Working hard to achieve dreams

Najib’s father, after years working in construction, had a plan to ace that interview. «When my father went in, he took the Dutch man’s hand and pulled it until he fell», Najib joked. The father was immediately chosen and the next day he was on a plane to start a new life.

One year later, Najib’s father brought the rest of the family to the Netherlands and settled down there. «My father at the time knew that we had to study hard or work on our talents if we had any in the first place», Najib said. To him, studying hard was a must.

«I realized that I did not have a talent like Cristiano Rolando but I had to study. My sister was already studying to work in a hospital and I liked that too», Najib, who works as a clinical perfusionist, said.

But his journey to become a doctor was not an easy one and was full of obstacles. One of them was discouragement. «When I was 12, I had to go to school with my father to choose a major and decide what I wanted to study next», said Najib, recalling that during that day «the teacher said something that stayed with me for years».

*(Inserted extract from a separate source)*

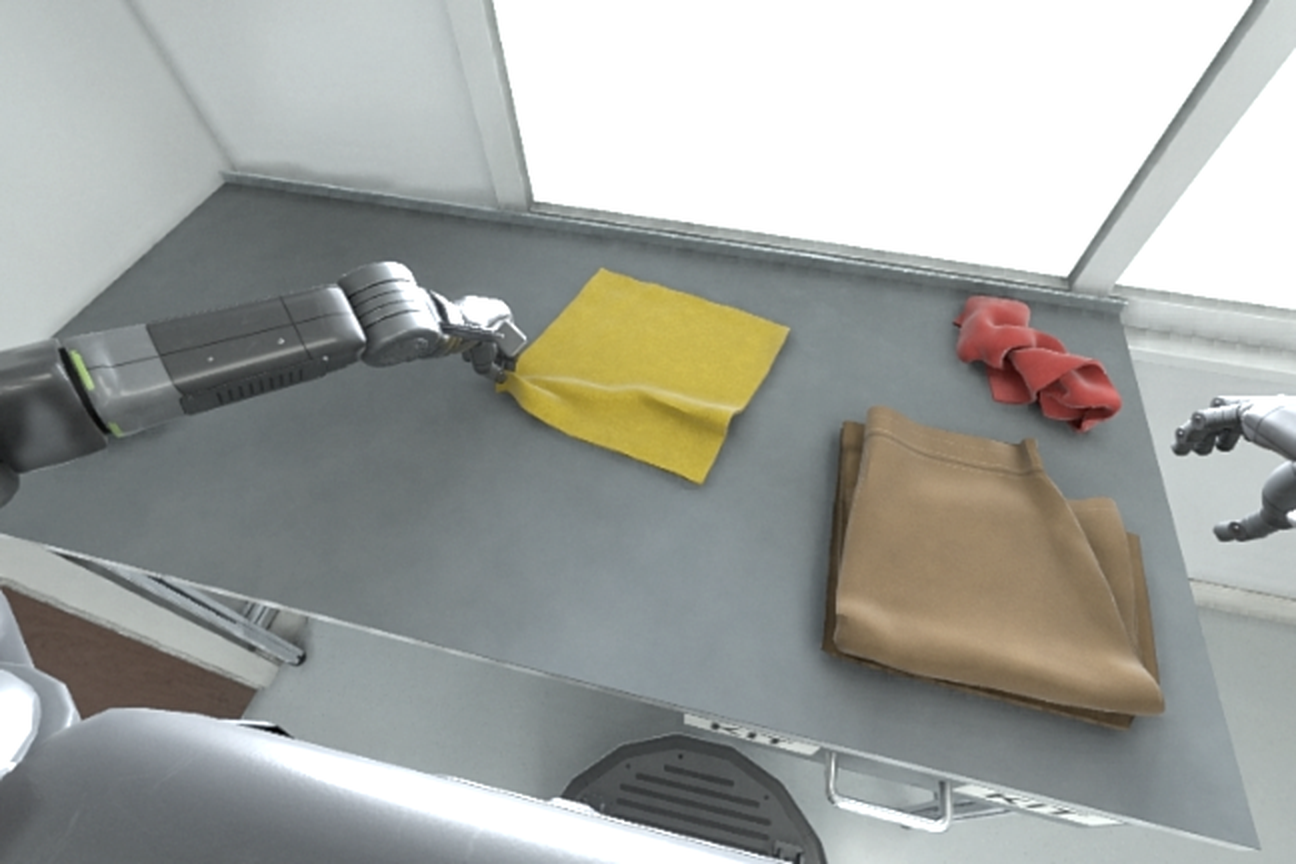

«When I said that I wanted to be a doctor, the teacher started laughing and said that I have to choose something else that is more basic and easy because I am Moroccan», he regretted.

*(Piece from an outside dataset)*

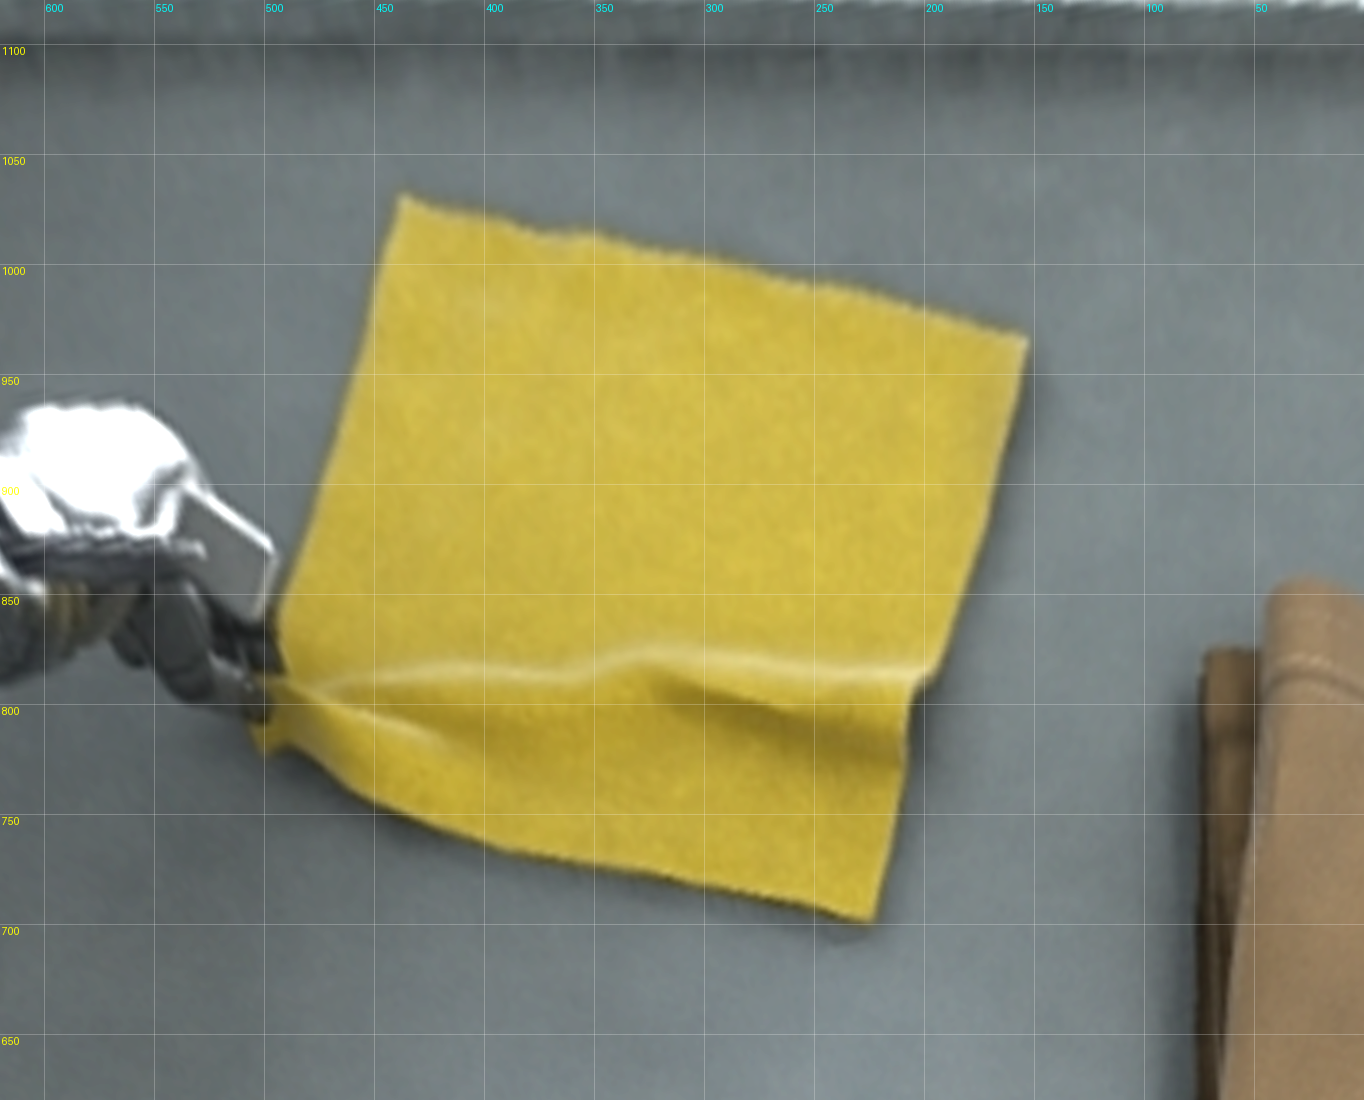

Those words were harsh and discouraging to Najib who was determined to reach his goal despite all odds. When he finished school, the Moroccan went for laboratory studies and majored in blood circulation. He then went on to study blood diseases engineering.

One of the few clinical perfusionists

Najib started working in hospitals, doing research in laboratories about genetics and blood diseases. One day he visited the cardiac department in his hospital and there he stumbled upon clinical perfusionists who held big heart and lung machines.

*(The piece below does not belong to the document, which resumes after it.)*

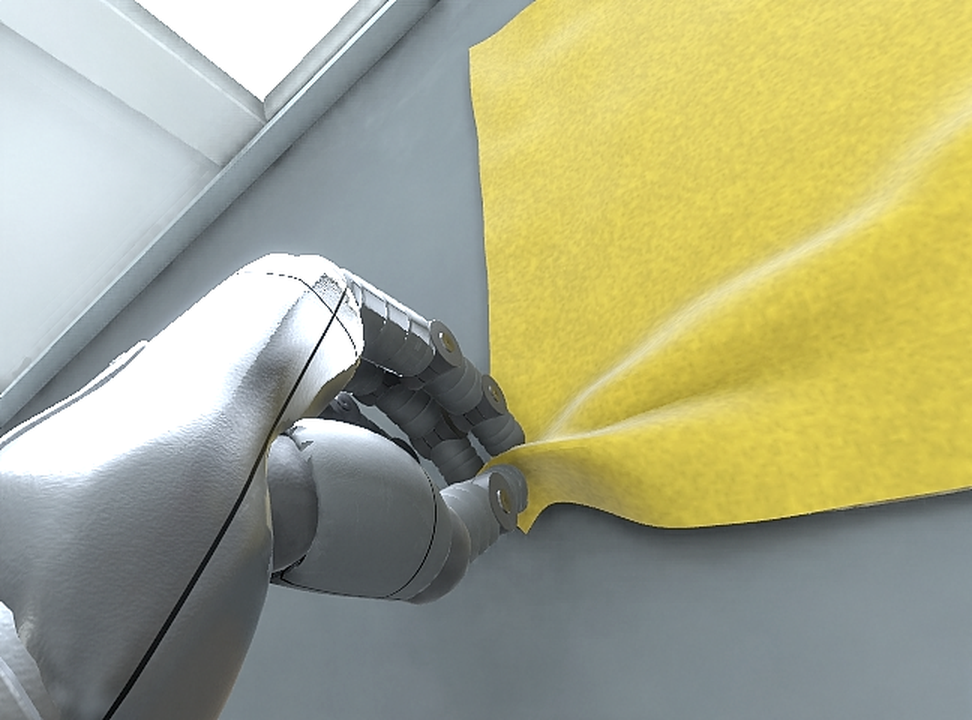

At the time, he wondered what they were doing and asked about their uncommon specialty. «I was told that if I wanted to do the same, I would have to study blood circulation and that is exactly what I was doing, so I decided to opt for that branch and follow through even further», he said.

And so it was. Najib started an internship at one of the hospitals that offered the same specialty and by mere chance that hospital was the same where his niece underwent surgery years before. In the meantime, he pursued his studies in the same field at the University of Leiden.

«After completing my studies, I started working at the same hospital where I was interning. I worked there for five years and one of the last surgeries I did in that hospital was that of my niece Manal».

Najib Ben Ayad

Years later, Najib was approached by a company that operates cardiac surgeries and was asked to collaborate with them. «I was the youngest clinical perfusionist in the country. I partnered with them and now I work with them and we do 3,000 heart surgeries a year in three of the country’s biggest hospitals», he proudly said.

When he finished his specialty at the university, he was also asked to stay in as a teacher. Now, Najib is one of the few hundred clinical perfusionists in the Netherlands who operate heart and lung machines during cardiac surgeries.

«In cardiac surgery, we have three specialists, the surgeon, the anesthesiologist, the one who puts the patient asleep and then you have me. My specialty is related to blood circulation», he explained.

Najib is also one of the two Moroccans in the Netherlands with the same specialty and the only Dutch-Moroccan clinical perfusionist who works in three different cardiac surgery hospitals in the Netherlands and abroad.